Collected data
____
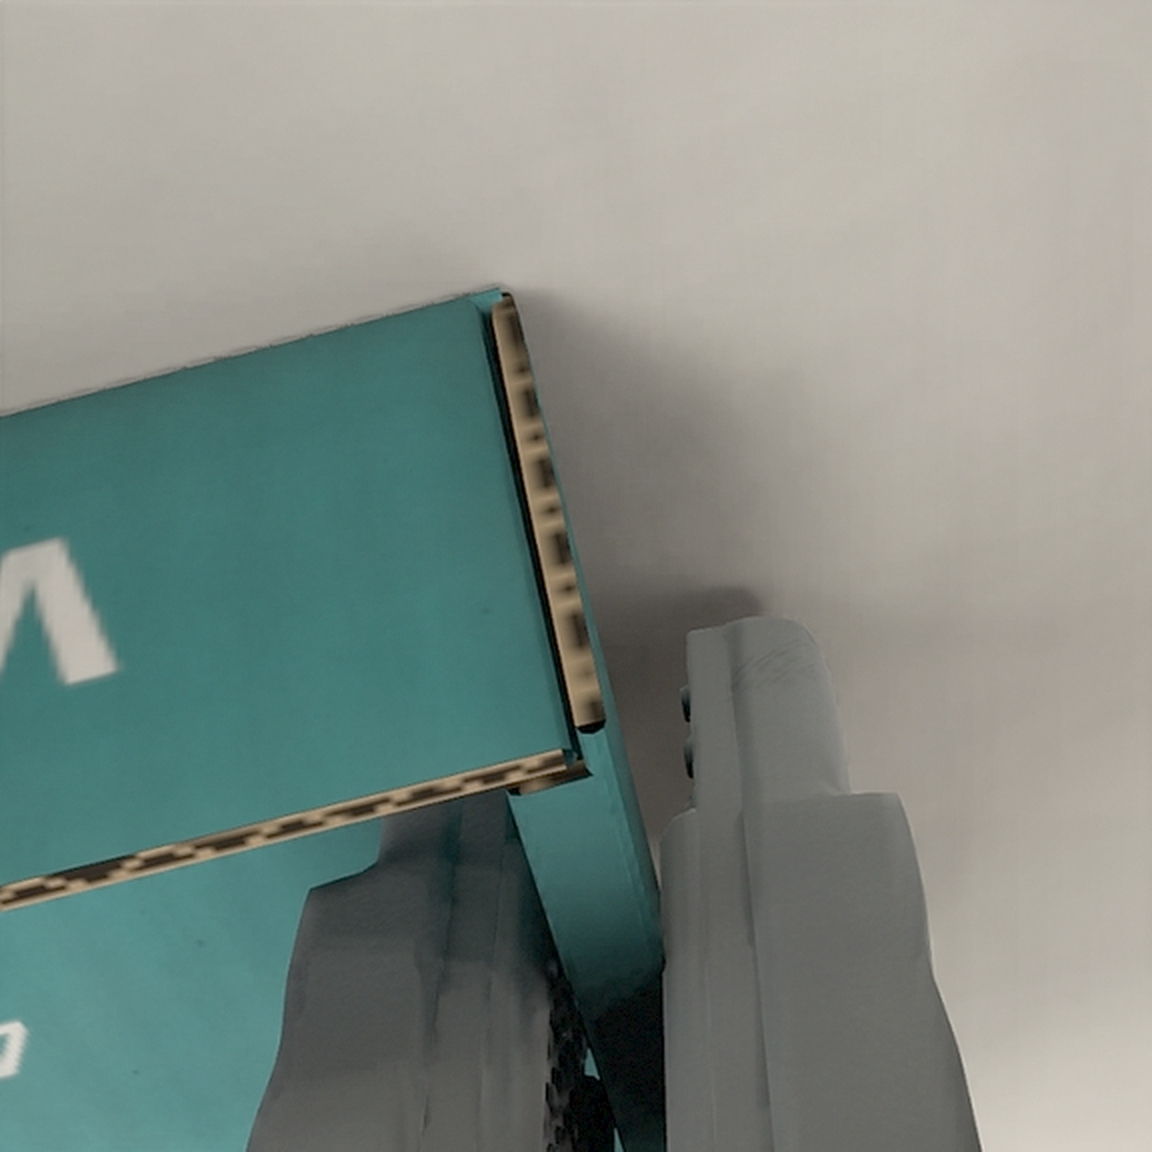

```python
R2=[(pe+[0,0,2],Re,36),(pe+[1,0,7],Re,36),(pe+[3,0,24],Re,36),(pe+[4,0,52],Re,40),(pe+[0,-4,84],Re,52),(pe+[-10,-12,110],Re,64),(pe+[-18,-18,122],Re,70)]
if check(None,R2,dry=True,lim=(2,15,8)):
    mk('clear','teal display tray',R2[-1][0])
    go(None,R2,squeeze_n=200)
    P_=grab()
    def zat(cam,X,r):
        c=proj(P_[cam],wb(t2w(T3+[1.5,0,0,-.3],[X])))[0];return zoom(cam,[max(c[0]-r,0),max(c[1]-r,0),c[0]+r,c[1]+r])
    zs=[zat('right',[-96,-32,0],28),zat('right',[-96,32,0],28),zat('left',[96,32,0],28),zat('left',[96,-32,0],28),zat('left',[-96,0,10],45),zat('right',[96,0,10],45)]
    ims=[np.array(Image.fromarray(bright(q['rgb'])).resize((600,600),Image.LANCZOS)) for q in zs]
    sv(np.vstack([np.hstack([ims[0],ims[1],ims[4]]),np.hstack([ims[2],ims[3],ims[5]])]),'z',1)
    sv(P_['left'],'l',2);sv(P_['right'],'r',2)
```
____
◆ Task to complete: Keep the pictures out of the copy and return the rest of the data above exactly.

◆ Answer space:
```python
R2=[(pe+[0,0,2],Re,36),(pe+[1,0,7],Re,36),(pe+[3,0,24],Re,36),(pe+[4,0,52],Re,40),(pe+[0,-4,84],Re,52),(pe+[-10,-12,110],Re,64),(pe+[-18,-18,122],Re,70)]
if check(None,R2,dry=True,lim=(2,15,8)):
    mk('clear','teal display tray',R2[-1][0])
    go(None,R2,squeeze_n=200)
    P_=grab()
    def zat(cam,X,r):
        c=proj(P_[cam],wb(t2w(T3+[1.5,0,0,-.3],[X])))[0];return zoom(cam,[max(c[0]-r,0),max(c[1]-r,0),c[0]+r,c[1]+r])
    zs=[zat('right',[-96,-32,0],28),zat('right',[-96,32,0],28),zat('left',[96,32,0],28),zat('left',[96,-32,0],28),zat('left',[-96,0,10],45),zat('right',[96,0,10],45)]
    ims=[np.array(Image.fromarray(bright(q['rgb'])).resize((600,600),Image.LANCZOS)) for q in zs]
    sv(np.vstack([np.hstack([ims[0],ims[1],ims[4]]),np.hstack([ims[2],ims[3],ims[5]])]),'z',1)
    sv(P_['left'],'l',2);sv(P_['right'],'r',2)
```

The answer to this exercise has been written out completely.